Three endings—two schools, one camp-at-school—plus one transition from the Younger Group to the Middle Group for a not-sure-she-wants-to-be-that-big three year-old for one parent (dear spouse, hanging with rare books’ librarians in Baton Rouge, Louisiana) equals one tiring week (for everyone, frankly, although I’ll reserve the right to say our week at home was more wearing than the hubby’s week away).
Cue, summer 2011.
The day before my solo week began, I went strawberry picking (a flat’s worth, in my freezer) taking the country road to Upingill Farm (in, yes, Gill, Massachusetts). I’m not a big driver. This was worth the drive, though, luscious unsprayed berries and the particular calm that poring over berry bushes brings me. I love the stained crimson fingers and I love the taste of warm, sweet smash of strawberry in my mouth. You cannot get that at a store—or even a farmer’s market.

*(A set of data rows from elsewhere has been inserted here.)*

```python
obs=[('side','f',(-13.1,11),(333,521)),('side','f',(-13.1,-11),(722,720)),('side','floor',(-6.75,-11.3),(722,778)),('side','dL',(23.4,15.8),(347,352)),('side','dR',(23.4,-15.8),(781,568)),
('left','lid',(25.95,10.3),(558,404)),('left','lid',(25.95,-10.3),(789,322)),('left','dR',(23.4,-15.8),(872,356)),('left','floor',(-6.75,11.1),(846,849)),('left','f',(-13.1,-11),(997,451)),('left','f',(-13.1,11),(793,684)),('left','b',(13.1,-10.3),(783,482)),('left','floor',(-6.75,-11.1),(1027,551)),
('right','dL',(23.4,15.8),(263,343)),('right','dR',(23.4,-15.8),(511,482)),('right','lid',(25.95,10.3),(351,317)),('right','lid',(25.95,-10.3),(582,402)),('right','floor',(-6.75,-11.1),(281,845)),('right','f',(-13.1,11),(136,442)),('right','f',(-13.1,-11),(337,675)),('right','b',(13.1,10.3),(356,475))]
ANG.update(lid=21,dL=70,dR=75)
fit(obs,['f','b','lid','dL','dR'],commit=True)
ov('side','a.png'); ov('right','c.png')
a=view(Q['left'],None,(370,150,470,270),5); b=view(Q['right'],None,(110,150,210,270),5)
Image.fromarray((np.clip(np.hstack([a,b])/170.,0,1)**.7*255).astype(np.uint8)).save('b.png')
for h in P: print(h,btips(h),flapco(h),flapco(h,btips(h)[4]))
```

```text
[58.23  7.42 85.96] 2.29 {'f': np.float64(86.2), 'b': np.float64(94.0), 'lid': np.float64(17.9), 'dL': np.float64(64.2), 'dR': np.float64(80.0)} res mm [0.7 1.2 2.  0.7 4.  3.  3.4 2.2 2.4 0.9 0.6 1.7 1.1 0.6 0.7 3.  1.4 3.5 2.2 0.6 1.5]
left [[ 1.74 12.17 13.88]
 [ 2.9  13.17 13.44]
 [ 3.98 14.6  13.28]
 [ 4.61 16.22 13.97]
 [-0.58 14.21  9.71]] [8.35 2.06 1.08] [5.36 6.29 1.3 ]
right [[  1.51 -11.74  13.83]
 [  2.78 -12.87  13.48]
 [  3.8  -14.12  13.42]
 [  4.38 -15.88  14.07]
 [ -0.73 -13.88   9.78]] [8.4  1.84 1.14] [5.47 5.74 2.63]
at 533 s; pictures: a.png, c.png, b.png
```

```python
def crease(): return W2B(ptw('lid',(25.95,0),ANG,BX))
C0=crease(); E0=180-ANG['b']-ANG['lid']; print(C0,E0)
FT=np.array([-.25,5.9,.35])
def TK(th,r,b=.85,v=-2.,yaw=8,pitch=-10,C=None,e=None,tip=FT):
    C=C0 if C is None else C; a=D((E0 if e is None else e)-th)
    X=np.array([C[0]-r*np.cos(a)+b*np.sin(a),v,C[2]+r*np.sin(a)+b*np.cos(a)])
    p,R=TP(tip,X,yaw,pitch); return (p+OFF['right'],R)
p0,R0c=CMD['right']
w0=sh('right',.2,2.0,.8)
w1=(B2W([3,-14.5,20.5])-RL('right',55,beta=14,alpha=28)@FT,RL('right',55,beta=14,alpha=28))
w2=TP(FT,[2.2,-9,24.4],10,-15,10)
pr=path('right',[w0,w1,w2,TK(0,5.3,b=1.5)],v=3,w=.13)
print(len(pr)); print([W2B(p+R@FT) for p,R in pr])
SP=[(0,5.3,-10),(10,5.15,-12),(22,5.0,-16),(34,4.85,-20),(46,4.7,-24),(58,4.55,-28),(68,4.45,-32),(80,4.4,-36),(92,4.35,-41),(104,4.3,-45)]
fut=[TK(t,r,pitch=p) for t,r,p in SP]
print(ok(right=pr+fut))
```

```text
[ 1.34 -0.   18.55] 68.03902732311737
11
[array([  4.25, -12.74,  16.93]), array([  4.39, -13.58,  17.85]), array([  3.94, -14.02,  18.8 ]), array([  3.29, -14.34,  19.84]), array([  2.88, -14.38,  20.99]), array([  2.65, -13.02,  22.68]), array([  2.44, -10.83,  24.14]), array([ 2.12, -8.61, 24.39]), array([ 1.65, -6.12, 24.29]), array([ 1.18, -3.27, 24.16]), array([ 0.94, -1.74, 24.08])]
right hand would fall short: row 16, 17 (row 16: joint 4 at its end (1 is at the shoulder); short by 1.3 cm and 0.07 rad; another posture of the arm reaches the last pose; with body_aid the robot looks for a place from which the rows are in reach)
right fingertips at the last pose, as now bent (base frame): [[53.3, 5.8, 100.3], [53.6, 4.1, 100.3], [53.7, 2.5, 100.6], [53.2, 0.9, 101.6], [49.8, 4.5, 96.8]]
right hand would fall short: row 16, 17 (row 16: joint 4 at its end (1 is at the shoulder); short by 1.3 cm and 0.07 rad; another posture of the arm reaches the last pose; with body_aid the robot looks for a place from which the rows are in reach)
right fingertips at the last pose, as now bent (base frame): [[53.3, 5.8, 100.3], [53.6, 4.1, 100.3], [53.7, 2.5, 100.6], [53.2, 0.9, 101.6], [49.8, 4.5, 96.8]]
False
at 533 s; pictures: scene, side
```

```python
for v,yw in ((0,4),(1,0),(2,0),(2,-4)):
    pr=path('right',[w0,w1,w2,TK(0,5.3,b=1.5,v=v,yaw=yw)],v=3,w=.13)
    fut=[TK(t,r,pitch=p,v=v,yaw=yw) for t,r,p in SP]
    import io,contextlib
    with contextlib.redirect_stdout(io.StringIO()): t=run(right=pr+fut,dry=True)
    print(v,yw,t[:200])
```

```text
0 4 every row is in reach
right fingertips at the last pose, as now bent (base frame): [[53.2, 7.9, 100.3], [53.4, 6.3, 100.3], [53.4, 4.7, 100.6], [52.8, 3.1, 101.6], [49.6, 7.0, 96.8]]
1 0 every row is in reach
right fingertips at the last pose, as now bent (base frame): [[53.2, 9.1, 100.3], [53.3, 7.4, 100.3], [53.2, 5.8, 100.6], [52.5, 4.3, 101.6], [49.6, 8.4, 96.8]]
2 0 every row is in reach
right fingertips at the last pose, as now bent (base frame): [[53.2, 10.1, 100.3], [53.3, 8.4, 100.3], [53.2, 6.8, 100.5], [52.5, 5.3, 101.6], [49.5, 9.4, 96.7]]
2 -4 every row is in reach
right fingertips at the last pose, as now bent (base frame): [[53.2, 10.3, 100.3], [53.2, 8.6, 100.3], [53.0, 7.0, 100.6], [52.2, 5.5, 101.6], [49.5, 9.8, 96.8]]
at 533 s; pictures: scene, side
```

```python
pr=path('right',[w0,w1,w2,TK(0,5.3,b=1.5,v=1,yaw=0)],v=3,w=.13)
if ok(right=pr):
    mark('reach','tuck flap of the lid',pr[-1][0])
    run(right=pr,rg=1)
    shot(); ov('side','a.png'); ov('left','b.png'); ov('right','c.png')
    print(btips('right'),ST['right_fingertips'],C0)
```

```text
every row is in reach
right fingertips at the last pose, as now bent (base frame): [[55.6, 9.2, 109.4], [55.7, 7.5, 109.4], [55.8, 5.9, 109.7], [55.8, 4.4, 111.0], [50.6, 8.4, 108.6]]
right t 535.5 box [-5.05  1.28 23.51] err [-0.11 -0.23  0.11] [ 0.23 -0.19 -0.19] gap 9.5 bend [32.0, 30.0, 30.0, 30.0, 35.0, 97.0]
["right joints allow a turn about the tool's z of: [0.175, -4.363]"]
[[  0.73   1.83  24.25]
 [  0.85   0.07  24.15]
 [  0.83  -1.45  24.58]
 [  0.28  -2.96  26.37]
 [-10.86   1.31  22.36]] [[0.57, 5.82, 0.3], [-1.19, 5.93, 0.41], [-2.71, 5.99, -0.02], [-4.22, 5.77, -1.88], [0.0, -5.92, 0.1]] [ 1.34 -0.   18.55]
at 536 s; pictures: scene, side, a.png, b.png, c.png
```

That day, my eye was totally bothering me and from being so uncomfortable, I felt really tired and worn out and almost didn’t go. I’m so glad I did. Side note: I ended up going on my own and as lovely as the idea of berry picking with very small children is—and can really be close to home—figuring the drive in, I was glad to have gone without anyone who might whine or trample berries on bushes.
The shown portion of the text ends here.